Darum gehts
- Der oberste Gerichtshof in den USA hat die Strafzölle für illegal erklärt.
- Die EU fordert darauf weitere Einzelnheiten zum US-Zollprogramm.
- Bis dahin will sie die Verhandlungen zum Zoll-Deal mit den USA aussetzen.
Am Freitagabend entschied der Oberste Gerichtshof der USA, dass die Strafzölle von Präsident Donald Trump (79) illegal sind. Jetzt kommt eine Reaktion der Europäischen Union (EU). Sie will die Ratifizierung des Handelsabkommens mit den USA aussetzen. Das berichtet die Nachrichtenagentur Bloomberg am Montagmittag.
Konkret fordert die EU von der US-Regierung weitere Einzelheiten zum neuen Zollprogramm. Zeljana Zovko, eine leitende Verhandlungsführerin für das Abkommen mit den USA, sagte in einem Interview mit Bloomberg: «Wir haben keine andere Wahl», als den Genehmigungsprozess zu verzögern, um Klarheit über die Situation zu gewinnen. Die Mitte-Rechts-Fraktion EVP, die Sozialisten, die Demokraten sowie die liberale Fraktion Renew unterstützen dies.
Es ist nicht das erste Mal, dass die Europäischen Union die Verhandlungen mit den USA für ein Handelsabkommen unterbricht: Als Trump mit der Annexion Grönlands drohte, zeigte die EU im Januar mit diesem Schritt ihre Solidarität gegenüber der zu Dänemark gehörigen Insel.
Welche Zölle gelten
Am Wochenende herrschte allgemeine Unsicherheit über die Gültigkeit und Höhe der Strafzölle, die Trump gegen mehrere Länder verhängt hate. Kurz nach dem Entscheid des Supreme Courts am Freitag, der die Zölle für illegal erklärt hatte, konterte Trump mit Strafzöllen von 10 Prozent. Und hob den Satz am Samstag auf 145 Prozent an.

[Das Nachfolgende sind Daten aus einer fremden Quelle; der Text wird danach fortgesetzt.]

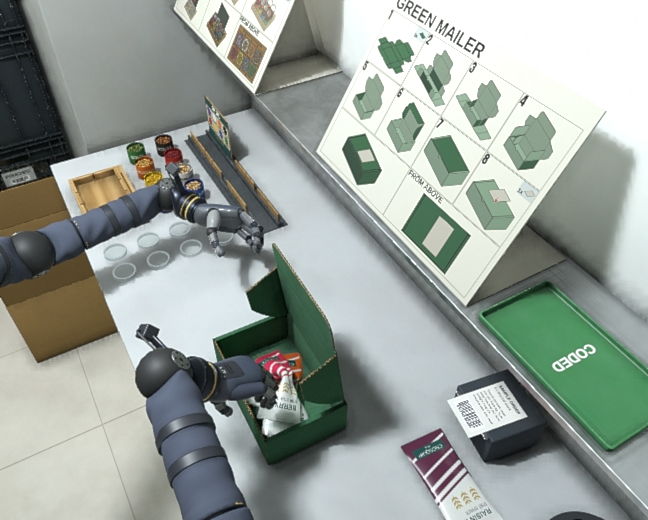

Mittlerweile herrscht etwas mehr Klarheit: Am Dienstag, 24. Februar, soll ein Zollsatz von 15 Prozent gültig werden. Dafür fallen die geltenden Strafzölle, die aktuell für die EU und die Schweiz ebenfalls 15 Prozent betragen, weg. Trotz Entscheid des obersten Gerichtshofs in den USA hält Trump an seinem bisherigen Vorgehen fest, seine Zollpolitik direkt aus dem Weissen Haus zu steuern.